Casamento e outras bestialidades

Esta coisa do casamento homossexual baralha-me um bocadinho. E não é só por ser entre pessoas do mesmo sexo. É mais o próprio casamento que me baralha.

Neste país de brandos costumes não há fim-de-semana que não sejamos acordados pelo som hediondo das buzinas que teimam em festejar o enlace de dois seres. E, para mim, não se põe o problema de ser entre dois homens, duas mulheres, um homem e uma mulher, uma mulher e um grand danois, um homem e um hamster.

O que realmente me perturba é gente que quer casar. E também me aborrece um bocadinho os nossos políticos, a quem pagamos os ordenados, investirem tempo nestas coisas da legislação do casamento homossexual.
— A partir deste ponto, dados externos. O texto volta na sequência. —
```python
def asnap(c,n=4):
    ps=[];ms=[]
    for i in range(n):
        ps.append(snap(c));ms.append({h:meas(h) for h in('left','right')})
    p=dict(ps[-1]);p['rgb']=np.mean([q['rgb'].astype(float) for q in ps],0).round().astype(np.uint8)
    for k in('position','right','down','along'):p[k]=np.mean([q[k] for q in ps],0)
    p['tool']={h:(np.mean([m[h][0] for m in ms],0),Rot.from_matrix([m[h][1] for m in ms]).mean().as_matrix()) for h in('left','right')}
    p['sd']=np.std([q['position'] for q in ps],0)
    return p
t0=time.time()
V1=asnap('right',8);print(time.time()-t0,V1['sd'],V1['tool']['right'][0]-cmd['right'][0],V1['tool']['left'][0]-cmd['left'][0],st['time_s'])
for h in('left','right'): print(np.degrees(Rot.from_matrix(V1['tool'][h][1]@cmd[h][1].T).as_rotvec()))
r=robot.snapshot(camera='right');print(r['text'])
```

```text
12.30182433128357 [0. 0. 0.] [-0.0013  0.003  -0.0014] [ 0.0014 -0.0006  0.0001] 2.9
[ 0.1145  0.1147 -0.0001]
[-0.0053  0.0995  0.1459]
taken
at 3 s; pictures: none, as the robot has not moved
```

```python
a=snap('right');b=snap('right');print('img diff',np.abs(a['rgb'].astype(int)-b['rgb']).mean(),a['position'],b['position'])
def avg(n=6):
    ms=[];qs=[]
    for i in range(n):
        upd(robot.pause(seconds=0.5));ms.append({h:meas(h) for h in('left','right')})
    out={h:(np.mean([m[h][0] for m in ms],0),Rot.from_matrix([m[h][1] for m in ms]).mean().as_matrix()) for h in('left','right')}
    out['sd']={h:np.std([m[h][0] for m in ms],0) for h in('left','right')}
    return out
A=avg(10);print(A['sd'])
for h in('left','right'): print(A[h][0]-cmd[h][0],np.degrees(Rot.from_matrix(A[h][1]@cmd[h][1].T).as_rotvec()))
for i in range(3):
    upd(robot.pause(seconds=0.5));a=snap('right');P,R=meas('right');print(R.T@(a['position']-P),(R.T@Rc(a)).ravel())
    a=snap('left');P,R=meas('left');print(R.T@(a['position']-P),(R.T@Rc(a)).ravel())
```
É que legislar casamentos cheira a naftalina que ferve!
Os homossexuais só querem casar porque não podem! Porque se pudessem - e se soubessem como é - fugiam do número de circo a sete pés. Com plumas e lantejoulas, mas fugiam.

As pessoas querem este assunto debatido e, de repente, os políticos que nunca tinham pensado nisto, são obrigados a fazê-lo. Oh, meus senhores… não se pode fazer tudo o que o povo quer! Até porque o povo não sabe o que quer, na maioria das vezes.

O povo precisa de orientação. O povo precisa de dinheiro. O povo precisa de ópio seja de que forma for. O que o povo não precisa é de casar.